July 28th - I knew today wasn't going to be so productive, having burned myself out yesterday. I began with the vacuum cleaner, sucking up all the dust and shavings inside and outside the observatory. With a clean work area again, I proceeded to make more mess! The second concrete pier was drilled for the new adapter and the lower plate was fixed in place via studding glued into the concrete.

obsy295.jpg

While that was curing, I turned my attention to the slightly sagging roof. I suspected it would sag to some degree with the weight of the roof panels and as a result, the back edge of the upper wall was now rubbing on the lower wall. if the roof was opened, it dropped a fraction below the lower wall, preventing easy shutting. I needed to fix the sag and restore the gap.

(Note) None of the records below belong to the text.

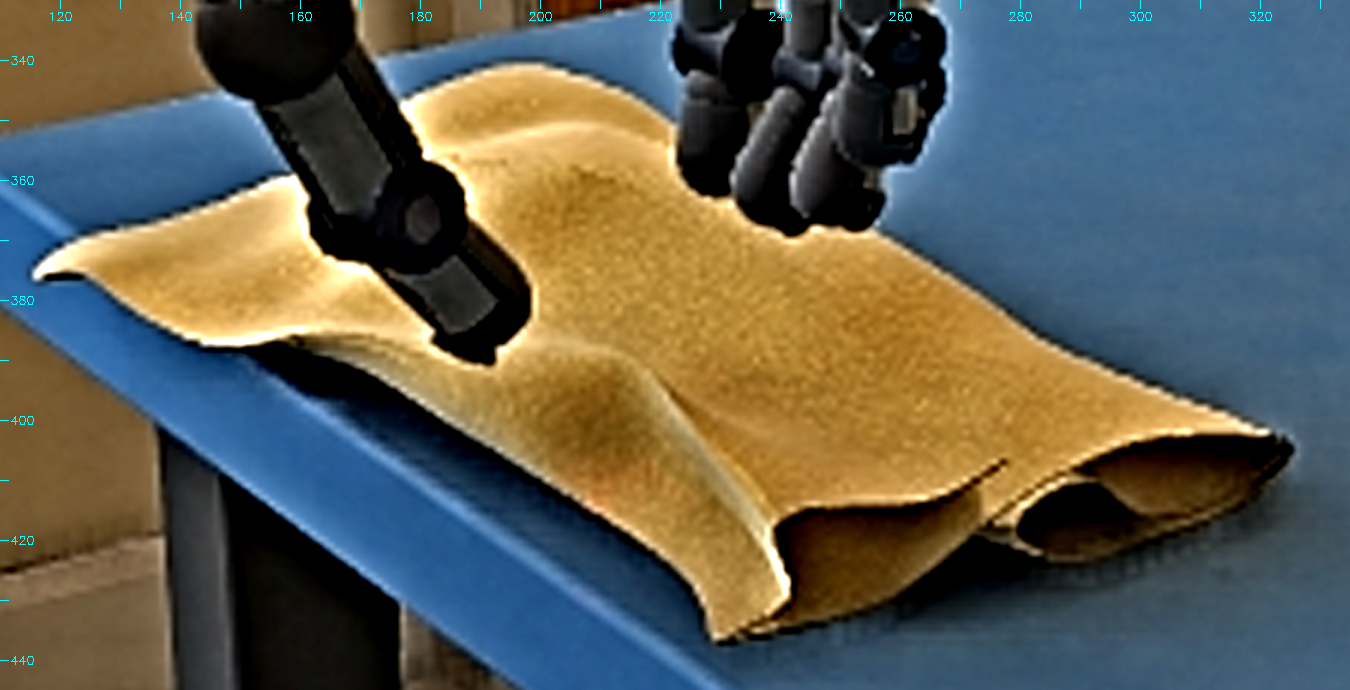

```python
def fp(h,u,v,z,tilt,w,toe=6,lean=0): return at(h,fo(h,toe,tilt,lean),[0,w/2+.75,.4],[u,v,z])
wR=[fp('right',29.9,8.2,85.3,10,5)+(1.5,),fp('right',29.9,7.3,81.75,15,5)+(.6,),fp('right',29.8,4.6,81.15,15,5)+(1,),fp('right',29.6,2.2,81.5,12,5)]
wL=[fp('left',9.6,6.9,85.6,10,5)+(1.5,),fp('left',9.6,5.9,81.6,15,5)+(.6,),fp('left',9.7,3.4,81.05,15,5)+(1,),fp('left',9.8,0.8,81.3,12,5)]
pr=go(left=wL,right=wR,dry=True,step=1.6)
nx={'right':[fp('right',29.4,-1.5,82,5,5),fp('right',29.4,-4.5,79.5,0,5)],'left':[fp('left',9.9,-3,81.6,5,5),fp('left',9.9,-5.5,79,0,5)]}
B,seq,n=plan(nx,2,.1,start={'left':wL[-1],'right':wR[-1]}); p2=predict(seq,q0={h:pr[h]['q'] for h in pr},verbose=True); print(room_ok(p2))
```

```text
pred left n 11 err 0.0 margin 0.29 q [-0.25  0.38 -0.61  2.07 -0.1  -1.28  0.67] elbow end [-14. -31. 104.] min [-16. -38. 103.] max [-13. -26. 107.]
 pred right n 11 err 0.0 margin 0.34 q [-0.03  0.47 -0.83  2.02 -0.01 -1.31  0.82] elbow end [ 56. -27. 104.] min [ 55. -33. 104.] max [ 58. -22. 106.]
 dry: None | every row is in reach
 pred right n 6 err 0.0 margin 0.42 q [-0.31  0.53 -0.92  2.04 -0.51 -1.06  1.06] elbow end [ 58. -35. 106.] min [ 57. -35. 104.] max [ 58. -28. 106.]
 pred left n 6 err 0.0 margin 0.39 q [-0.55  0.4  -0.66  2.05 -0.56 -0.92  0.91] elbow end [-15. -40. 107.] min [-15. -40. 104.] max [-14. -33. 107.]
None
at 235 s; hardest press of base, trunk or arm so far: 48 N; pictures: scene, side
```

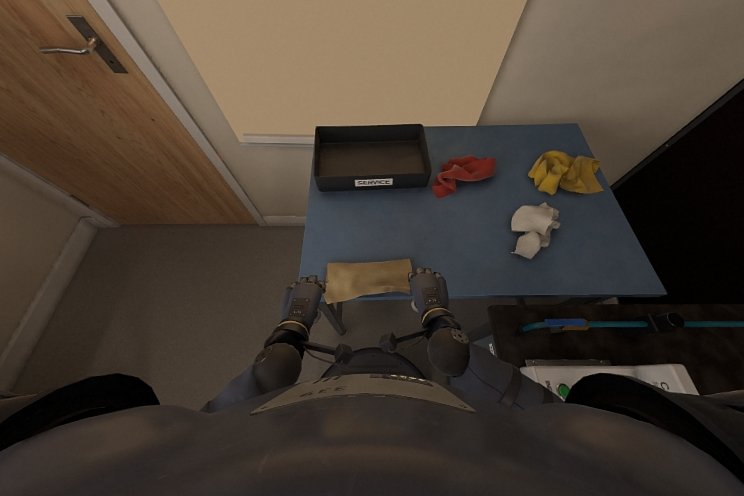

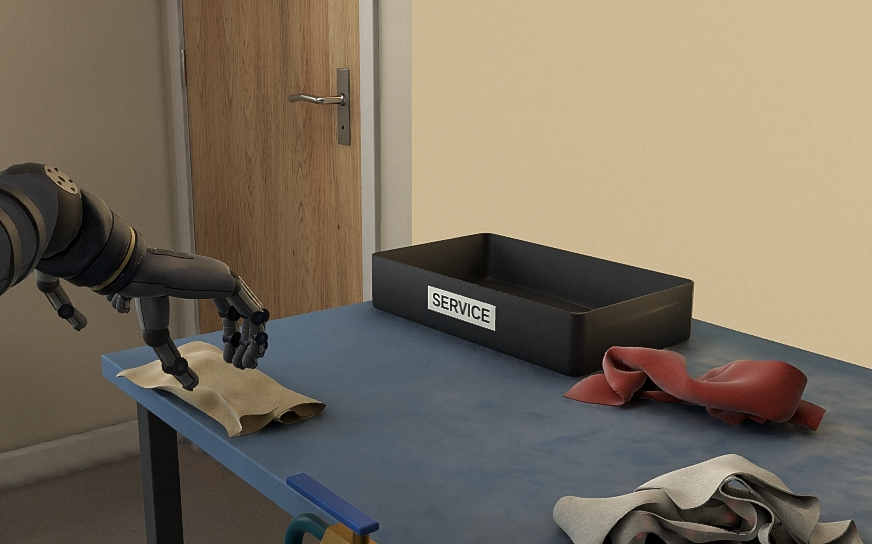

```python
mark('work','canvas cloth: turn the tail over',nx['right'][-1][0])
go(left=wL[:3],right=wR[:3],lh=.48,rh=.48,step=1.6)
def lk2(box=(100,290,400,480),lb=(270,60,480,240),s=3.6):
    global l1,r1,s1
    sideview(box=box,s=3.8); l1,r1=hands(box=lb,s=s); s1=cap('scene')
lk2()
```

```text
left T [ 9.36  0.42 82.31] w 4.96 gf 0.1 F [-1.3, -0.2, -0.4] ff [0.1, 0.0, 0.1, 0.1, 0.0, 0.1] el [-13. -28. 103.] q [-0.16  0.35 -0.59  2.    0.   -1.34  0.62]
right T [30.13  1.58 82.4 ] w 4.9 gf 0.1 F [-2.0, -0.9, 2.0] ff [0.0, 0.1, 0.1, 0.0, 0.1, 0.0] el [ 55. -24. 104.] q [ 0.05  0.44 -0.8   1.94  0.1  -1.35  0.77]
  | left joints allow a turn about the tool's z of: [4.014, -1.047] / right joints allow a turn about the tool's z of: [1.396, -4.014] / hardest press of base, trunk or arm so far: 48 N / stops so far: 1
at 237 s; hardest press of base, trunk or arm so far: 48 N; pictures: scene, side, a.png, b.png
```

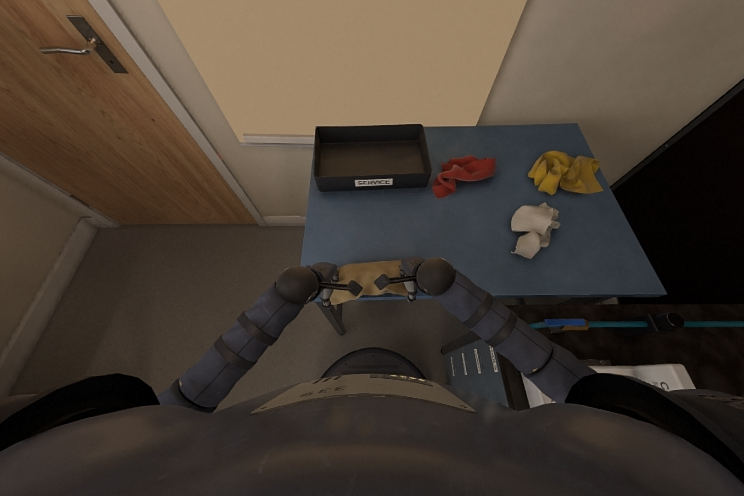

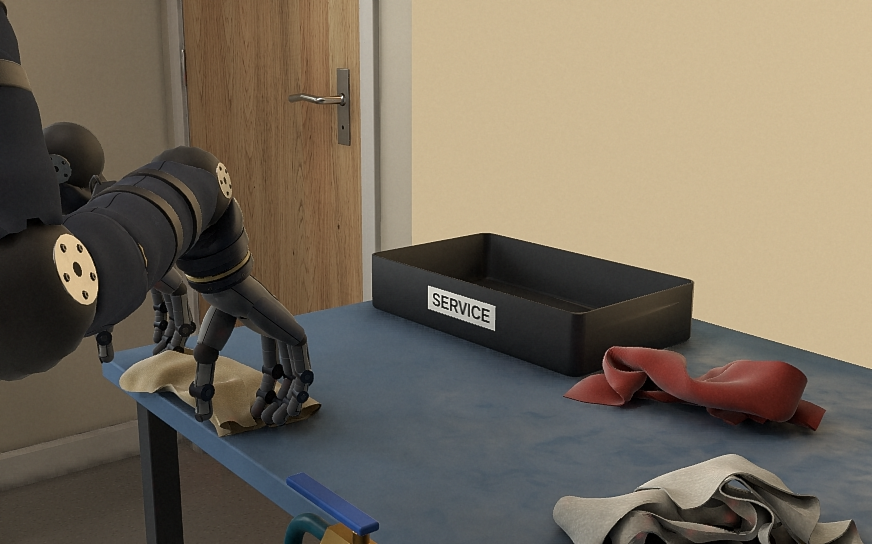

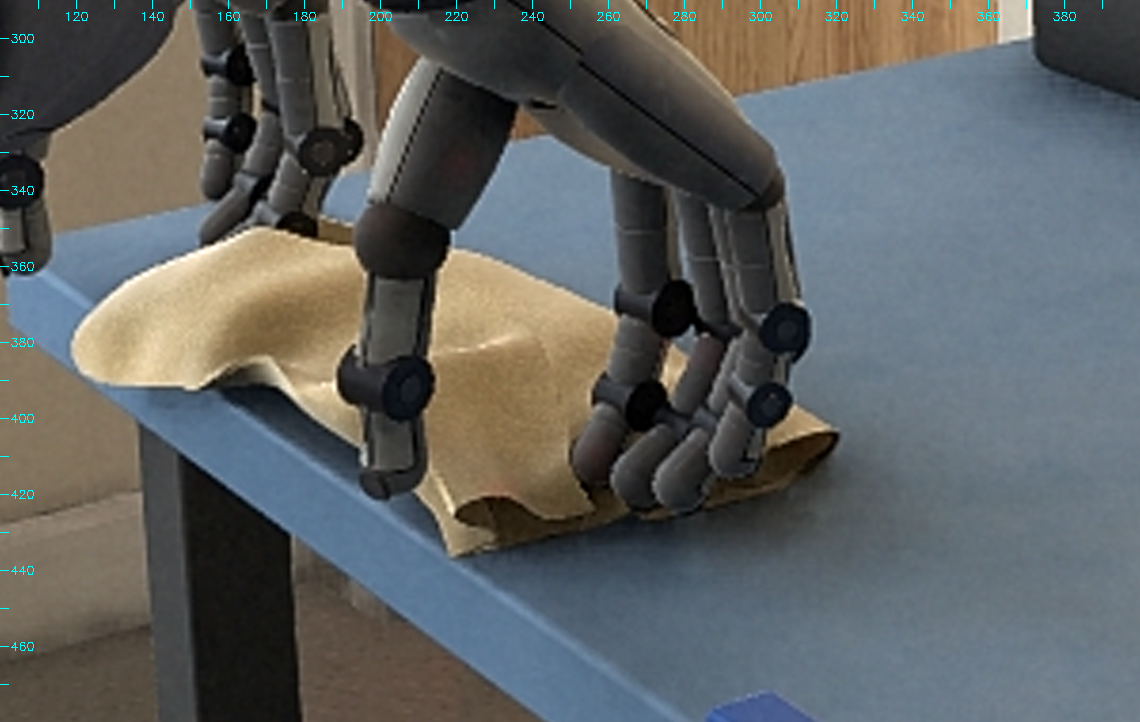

I made a plywood wedge which was hammered into the now closed up gap, to lift the wall and roof back up to where it should have been. Then one by one, I cut some diagonal braces to fit into the rear roof panel to stop the sag. Each was individually cut to fit and slightly on the large size. The ends of the timber were tapered slightly to help them fit, with some persuasion from a big hammer. The tight fitting pieces worked perfectly, lifting the sagging rear wall until the temporary wedge fell out of its own accord. The gap was restored.

I have some small brass rollers that have been kicking around the workshop for years. I think I'm going to add two to the rear wall, so that during the long periods of the roof being shut, the wall is supported. It took quite a while to fit them all and was heading towards 1pm by the time I finished - lunch time!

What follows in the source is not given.